JAMES GEORGE MONRO

    WHEN he retired from the office of Town Clerk of Glasgow in 1905, Mr. Monro was the senior member of his department. A native of Stonehaven, where his father was a solicitor, he was educated at the Academy of that town and at the Grammar School and King's College, Aberdeen. After serving an apprenticeship to the legal profession in his father's office, he migrated in 1865 to Edinburgh, and while engaged in the office of Messrs. Melville & Lindsay, W.S., attended the law classes at Edinburgh University.
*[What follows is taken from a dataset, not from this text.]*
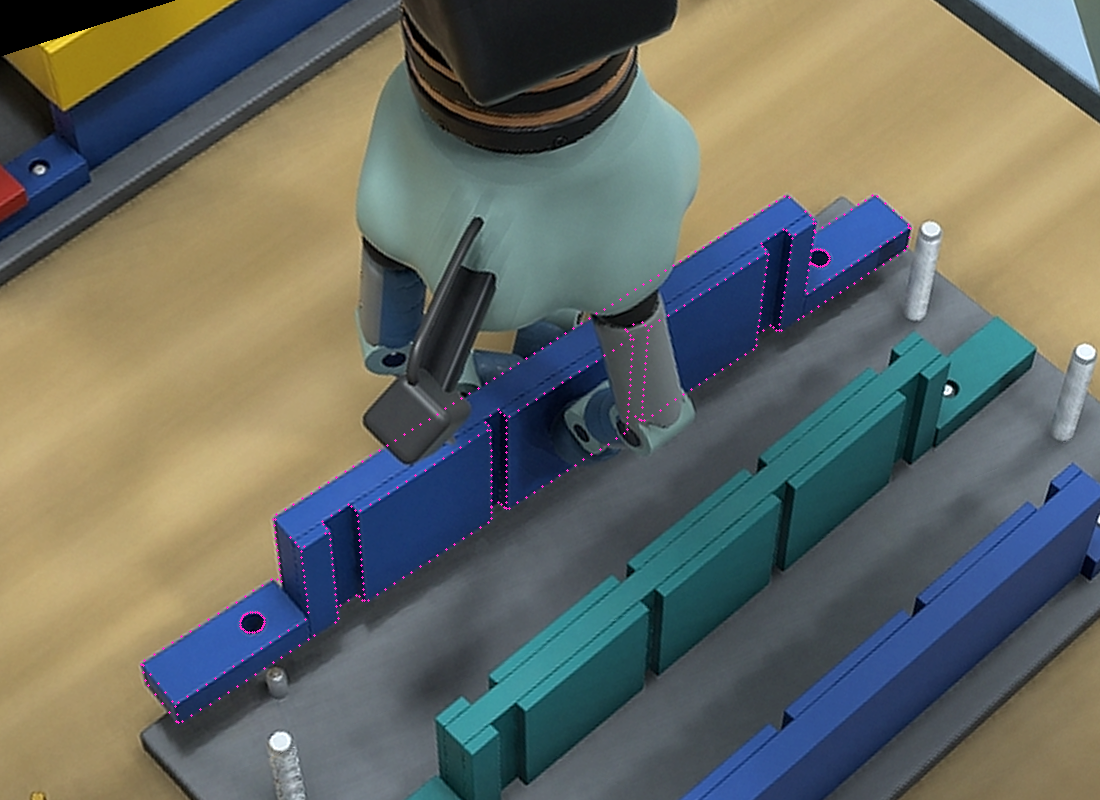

In these classes he distinguished himself, and in 1868, two years before his admission as a law agent, he received a position in the office of his uncle, Alexander Monro, S.S.C., who in 1858 had been appointed joint Town Clerk of Glasgow. In 1871 that uncle died, and a year later Mr. Turner, his colleague in the Town-Clerkship, resigned. From that date for fifteen months Mr. Andrew Cunninghame acted as Interim Town-Clerk, till the appointment of Sir James Marwick in March, 1873. In 1885 Mr. Monro was appointed a Deputy Town Clerk, and he performed the duties of that post for eighteen years. On the retirement of Sir James Marwick in November, 1903, Mr. Monro was appointed Town Clerk, but, as already said, he himself retired fifteen months later. On this occasion he was entertained at dinner by the members of his own staff, and at another dinner by the chief officials of the Corporation. By both he was presented with handsome testimonials.
    Mr. Monro is a bachelor, an angler, and an enthusiastic pedestrian, and he is hardly more intimate with the scenery and places of interest in Scotland itself than with those of the Austrian Tyrol, the Engadine, the Rhone Valley in Switzerland, and the region of the Italian lakes, Como, Lugano, and Maggiore.